On the other hand, the Z recolliding electron transfers less than 3 a.u. of energy during recollision. This energy does not excite both bound electrons equally. Notice that the recolliding electron boosts the energy of the yellow electron above the barrier, whereas it only excites the green electron slightly. Subsequently, the red and the yellow electrons leave the core together. The green electron, however, stays in an excited orbit for more than half a laser cycle before exiting the nucleus.

From this triple-ionization Z trajectory, one can deduce that if an even lesser amount of energy is transferred to the green electron such that it will remain bound near the nucleus throughout the laser pulse, the resulting trajectory will then be transformed into a NZ trajectory in NSDI. The corresponding electron energy lines in Fig. 5 (c) show that the energetic recolliding electron provides little or no excitation to the green electron while interacting strongly with the yellow electron. Hence, despite having a third active electron, one can say that this recollision process is effectively a 2-e process and reinforces Corkum’s recollision picture of NSDI [6].

The recollision dynamics in the Z pathway for NSDI is rather different from that of the three previous pathways. As shown in the movie, the red recolliding electron returns relatively early near t=1.875c and is deflected in the forward direction after recollision rather than in the backward direction. The result of this recollision is that both bound electrons remain close to the nucleus before the yellow electron escapes near the maximum field strength in the next half laser cycle. The electron energy lines of this pathway, as in Fig. 5 (d), show that even though the recolliding electron carries close to 4 a.u. of energy, it transfers only a very small fraction of its energy to the bound electrons during recollision. This energy leads to immediate and small excitation in both bound electrons. Before the yellow electron can escape, it needs to acquire additional energy from the green electron. Even though the recollision is relatively inefficient, it is still important. Without this recollision, the yellow electron won’t be able to escape by merely capturing energy from the green electron. Hence, this pathway includes detailed 3-e excitation and ionization dynamics not present in the existing 2-e NSDI models [4, 6].

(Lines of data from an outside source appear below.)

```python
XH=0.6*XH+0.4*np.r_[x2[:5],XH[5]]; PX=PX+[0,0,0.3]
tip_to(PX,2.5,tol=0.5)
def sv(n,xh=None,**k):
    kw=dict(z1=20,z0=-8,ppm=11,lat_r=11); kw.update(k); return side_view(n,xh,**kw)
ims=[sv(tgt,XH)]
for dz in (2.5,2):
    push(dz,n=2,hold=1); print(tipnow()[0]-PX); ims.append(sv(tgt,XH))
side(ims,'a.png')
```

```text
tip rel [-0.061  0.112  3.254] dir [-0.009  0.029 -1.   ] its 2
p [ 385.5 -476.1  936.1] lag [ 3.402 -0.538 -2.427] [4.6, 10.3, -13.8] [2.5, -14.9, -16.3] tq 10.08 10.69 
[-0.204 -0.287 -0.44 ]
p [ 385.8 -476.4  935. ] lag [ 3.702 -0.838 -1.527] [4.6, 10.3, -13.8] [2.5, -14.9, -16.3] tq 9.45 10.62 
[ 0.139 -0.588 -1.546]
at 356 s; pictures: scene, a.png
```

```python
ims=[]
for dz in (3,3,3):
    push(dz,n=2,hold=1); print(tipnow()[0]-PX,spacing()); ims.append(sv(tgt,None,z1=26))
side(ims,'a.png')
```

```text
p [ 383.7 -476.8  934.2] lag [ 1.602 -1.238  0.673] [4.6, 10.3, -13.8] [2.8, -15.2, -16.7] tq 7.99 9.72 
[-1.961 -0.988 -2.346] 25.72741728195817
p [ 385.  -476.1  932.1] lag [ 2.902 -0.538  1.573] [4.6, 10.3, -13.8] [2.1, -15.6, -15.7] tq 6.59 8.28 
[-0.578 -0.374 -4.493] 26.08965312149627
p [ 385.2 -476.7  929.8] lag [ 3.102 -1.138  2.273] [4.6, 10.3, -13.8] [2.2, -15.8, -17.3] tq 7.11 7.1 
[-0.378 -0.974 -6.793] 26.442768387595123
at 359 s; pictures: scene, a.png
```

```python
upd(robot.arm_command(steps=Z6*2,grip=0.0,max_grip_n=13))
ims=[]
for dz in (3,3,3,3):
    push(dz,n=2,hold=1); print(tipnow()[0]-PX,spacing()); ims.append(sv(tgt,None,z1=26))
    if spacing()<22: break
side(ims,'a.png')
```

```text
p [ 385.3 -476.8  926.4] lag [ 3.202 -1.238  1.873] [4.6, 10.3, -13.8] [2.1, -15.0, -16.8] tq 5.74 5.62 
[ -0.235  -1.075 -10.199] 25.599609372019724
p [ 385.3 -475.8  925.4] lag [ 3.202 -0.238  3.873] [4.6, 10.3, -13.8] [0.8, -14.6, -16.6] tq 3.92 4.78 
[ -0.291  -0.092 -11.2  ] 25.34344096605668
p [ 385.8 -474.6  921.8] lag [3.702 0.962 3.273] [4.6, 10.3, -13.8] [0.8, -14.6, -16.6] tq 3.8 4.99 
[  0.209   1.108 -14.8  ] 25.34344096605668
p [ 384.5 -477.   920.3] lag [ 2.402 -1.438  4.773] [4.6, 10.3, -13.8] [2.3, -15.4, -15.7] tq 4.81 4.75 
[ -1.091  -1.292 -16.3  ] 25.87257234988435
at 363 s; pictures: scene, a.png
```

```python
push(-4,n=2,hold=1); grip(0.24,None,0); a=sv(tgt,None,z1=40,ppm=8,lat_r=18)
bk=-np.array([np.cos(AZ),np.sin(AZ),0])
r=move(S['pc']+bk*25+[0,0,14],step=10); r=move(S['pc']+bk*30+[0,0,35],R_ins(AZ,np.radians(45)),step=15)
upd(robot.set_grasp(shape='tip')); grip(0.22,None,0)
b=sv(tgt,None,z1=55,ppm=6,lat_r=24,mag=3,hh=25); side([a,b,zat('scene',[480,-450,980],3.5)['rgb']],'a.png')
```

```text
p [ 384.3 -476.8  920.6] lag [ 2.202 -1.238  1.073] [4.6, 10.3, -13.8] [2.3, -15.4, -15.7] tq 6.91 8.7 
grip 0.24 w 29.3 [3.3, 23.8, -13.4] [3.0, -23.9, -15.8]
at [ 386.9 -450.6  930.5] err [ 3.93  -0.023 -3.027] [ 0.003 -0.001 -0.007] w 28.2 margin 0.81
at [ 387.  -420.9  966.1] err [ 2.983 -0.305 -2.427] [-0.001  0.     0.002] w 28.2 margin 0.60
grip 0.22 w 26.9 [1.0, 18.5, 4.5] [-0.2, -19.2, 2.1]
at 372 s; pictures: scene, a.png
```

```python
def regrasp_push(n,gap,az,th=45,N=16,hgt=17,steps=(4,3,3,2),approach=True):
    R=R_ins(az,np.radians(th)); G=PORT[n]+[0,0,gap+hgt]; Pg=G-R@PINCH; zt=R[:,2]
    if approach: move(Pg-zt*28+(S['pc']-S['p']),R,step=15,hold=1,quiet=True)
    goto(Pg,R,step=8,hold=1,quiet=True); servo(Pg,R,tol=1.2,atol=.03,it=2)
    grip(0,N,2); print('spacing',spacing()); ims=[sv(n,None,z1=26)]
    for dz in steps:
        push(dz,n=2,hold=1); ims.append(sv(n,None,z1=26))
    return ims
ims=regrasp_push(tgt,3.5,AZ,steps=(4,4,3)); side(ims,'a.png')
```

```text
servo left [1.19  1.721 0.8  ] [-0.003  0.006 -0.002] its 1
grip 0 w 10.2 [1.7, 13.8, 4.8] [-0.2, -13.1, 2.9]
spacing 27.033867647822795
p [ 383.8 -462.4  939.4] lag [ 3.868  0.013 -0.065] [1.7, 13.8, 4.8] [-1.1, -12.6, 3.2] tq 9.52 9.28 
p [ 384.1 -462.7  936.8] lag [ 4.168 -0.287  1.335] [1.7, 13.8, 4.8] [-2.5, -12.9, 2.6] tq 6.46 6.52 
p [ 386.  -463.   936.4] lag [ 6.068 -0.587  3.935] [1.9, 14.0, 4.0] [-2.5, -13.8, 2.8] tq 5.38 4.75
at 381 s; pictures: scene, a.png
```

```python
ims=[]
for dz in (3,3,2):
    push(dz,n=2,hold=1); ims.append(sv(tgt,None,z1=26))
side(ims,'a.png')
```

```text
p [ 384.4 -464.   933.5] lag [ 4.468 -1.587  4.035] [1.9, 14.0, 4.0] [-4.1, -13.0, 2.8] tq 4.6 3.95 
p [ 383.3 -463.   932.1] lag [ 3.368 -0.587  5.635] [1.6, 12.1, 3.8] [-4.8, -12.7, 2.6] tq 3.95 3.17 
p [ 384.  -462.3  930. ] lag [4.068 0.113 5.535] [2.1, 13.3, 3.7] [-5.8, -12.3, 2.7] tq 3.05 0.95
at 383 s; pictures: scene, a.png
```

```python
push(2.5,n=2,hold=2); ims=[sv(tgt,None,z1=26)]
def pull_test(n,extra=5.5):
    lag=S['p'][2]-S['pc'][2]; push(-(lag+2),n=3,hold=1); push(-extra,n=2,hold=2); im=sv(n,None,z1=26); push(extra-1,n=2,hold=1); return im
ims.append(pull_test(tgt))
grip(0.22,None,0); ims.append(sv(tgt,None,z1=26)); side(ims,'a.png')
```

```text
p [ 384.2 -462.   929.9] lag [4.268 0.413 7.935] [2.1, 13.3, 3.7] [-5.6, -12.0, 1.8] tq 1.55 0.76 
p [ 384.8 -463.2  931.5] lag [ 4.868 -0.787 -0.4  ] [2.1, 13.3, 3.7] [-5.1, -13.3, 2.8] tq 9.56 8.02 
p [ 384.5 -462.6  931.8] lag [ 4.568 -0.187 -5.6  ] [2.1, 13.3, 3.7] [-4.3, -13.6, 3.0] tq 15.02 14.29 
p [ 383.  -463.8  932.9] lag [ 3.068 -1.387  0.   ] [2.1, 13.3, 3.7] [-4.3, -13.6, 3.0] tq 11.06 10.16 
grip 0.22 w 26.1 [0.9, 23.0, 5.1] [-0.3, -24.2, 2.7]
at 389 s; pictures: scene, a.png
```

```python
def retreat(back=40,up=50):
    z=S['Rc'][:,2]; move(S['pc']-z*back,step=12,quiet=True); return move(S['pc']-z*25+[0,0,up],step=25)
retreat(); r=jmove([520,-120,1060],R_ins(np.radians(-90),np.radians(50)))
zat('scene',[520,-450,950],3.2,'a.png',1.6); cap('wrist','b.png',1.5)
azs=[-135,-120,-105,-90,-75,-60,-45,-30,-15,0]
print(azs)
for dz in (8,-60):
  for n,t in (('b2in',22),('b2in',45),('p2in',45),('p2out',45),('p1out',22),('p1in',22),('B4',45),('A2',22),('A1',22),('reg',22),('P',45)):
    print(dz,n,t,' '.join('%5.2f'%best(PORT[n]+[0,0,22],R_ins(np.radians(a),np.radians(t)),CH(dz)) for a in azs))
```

In summary, a large ensemble of 3-e classical trajectories produces argon-like double- and triple-ionization momentum distributions at I=0.8PW/cm². Our classical analysis suggests that, in both the NSDI and NSTI processes, the high and low momentum Ar ions mainly come from the NZ and Z trajectories, i.e. trajectories have and do not have all ionized electrons ejected to the same side along the laser polarization axis, respectively. A multi-electron recollision can initiate these different NZ and Z trajectories of NSTI and NSDI, depending on the degree of e-e interaction and energy of the recolliding electron. If substantial e-e interactions among the 3 electron pairs can be initiated, the three electrons can then acquire enough energy and, subsequently, escape the nucleus either together in an attosecond timescale or at different half laser cycles. On the contrary, if the recollision does not create a substantial 3-e interaction, then 2-electron emission is more likely to take place.